Ryan, omitting mention of Trump Jr.’s Russia meeting, said he would leave it to the “professionals” investigating the matter to “do their jobs.”

But Ryan is a professional — he’s the most senior Republican in Congress — and he isn’t doing his job. At least he isn’t if his job is to protect his party (hurt by association with Trump), his policy agenda (bottled up because of Trump’s troubles) or the institutions of the government he represents.

No doubt Republican leaders and backbenchers alike are afraid — not of Trump but of the 25 percent or so of Americans who support Trump strongly and who also happen to be many of the people who dominate Republican primaries and show up to vote in midterm elections. By the time these voters peel away from Trump, it might be too late to rescue the party, or the country.

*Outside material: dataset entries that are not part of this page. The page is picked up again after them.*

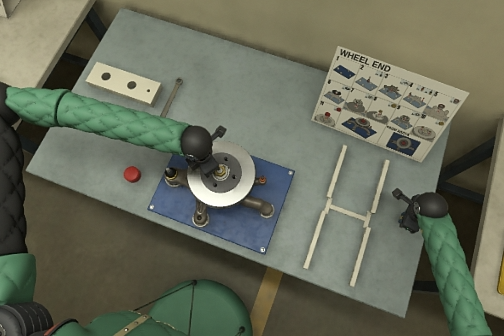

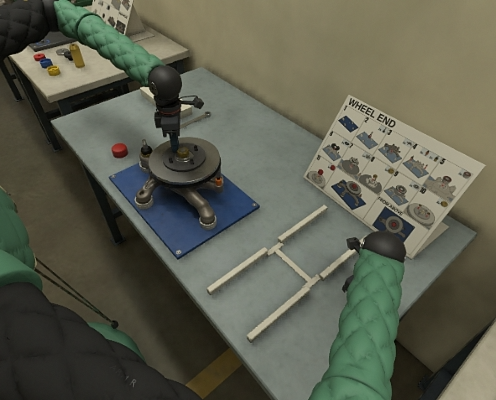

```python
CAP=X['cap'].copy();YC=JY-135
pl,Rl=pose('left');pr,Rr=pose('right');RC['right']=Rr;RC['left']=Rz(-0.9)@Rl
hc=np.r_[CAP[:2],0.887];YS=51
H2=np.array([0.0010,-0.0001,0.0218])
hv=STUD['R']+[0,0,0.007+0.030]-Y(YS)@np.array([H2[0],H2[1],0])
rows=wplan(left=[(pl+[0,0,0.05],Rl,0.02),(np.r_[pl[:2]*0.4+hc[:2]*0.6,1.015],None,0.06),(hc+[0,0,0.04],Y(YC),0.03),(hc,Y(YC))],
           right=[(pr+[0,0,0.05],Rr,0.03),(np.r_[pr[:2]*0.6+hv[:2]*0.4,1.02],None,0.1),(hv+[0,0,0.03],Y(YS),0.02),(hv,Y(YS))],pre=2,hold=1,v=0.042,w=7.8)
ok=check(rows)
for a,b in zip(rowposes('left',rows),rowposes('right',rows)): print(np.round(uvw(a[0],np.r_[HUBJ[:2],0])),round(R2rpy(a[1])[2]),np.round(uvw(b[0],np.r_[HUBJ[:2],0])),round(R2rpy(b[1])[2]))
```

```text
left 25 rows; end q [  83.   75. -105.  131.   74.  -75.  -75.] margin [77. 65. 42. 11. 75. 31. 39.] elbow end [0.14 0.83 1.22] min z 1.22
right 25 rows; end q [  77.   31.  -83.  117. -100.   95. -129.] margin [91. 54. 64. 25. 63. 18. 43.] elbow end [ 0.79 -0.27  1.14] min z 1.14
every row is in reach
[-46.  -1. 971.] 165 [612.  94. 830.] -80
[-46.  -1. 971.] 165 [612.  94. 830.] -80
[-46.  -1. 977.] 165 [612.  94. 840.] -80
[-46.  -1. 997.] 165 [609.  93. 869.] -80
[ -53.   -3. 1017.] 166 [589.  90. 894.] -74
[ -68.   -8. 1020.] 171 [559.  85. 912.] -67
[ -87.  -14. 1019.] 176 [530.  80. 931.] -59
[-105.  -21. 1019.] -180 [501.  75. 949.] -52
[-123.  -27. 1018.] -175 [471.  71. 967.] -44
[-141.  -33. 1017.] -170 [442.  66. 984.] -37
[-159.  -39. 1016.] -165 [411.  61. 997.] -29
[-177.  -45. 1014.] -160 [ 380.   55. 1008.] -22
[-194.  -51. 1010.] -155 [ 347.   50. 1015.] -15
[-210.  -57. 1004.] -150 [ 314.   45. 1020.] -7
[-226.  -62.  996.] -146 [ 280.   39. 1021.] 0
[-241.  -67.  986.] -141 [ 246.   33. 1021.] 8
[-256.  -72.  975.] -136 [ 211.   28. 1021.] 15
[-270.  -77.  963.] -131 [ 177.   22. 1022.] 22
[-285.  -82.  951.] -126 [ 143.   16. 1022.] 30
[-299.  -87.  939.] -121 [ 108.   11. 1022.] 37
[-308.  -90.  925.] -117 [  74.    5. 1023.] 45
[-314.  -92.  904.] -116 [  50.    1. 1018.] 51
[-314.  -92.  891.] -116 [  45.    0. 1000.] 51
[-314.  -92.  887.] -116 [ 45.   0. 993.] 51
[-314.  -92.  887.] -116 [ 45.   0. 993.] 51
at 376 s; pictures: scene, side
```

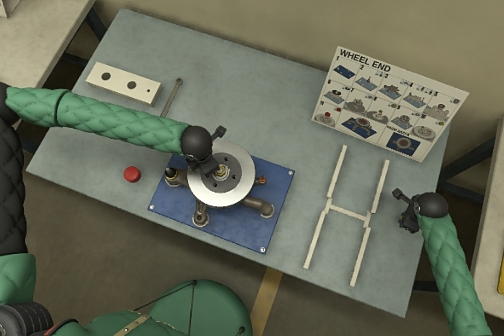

Senate Majority Leader Mitch McConnell was no braver. On Tuesday, McConnell, R-Ky., was pressed four times about his confidence in Trump and his thoughts on Trump Jr. Four times, he responded with a variation of the same answer: “What I have a lot of confidence in is the Intelligence Committee handling this whole investigation.”

In the Senate, only a few Republicans have criticized Trump, among them Sen. John McCain of Arizona, who observed to the Weekly Standard that “another shoe drops from the centipede every few days.” In the House, there have been even fewer (although Rep. Lee Zeldin of New York labeled Trump Jr.’s meeting with the Russian “a big no-no”).

Republicans abandoning Trump tend to be those who don’t answer to voters. Congressman-cum-MSNBC host Joe Scarborough told Stephen Colbert on Tuesday that he was quitting the GOP over officials’ refusal to disown Trump. “What have you heard from Republican leaders today?” Scarborough asked. “Nothing. There’s always silence.”

Alas, Scarborough didn’t object to Trump when it could have done the most good, in the early months of the campaign. His show, “Morning Joe,” boosted Trump’s candidacy with chummy coverage and free airtime in the form of friendly call-in interviews. My colleague Erik Wemple wrote at the time that the show veered from “journalism into the friendly confines of a morning social club.” After Trump won the New Hampshire primary, the candidate thanked Scarborough and his colleagues, calling them “supporters,” then “believers.”

Democratic leaders remarked Wednesday on the silent majority. If the situation were reversed, Rep. Linda T. Sánchez of California said, “they’d be screaming to the rafters about the need for prosecutions.”

“Firing squads,” added Rep. Joseph Crowley, the House Democratic Caucus chairman from New York. “All we’re hearing right now is crickets.”

Crickets — and a centipede that keeps dropping shoes.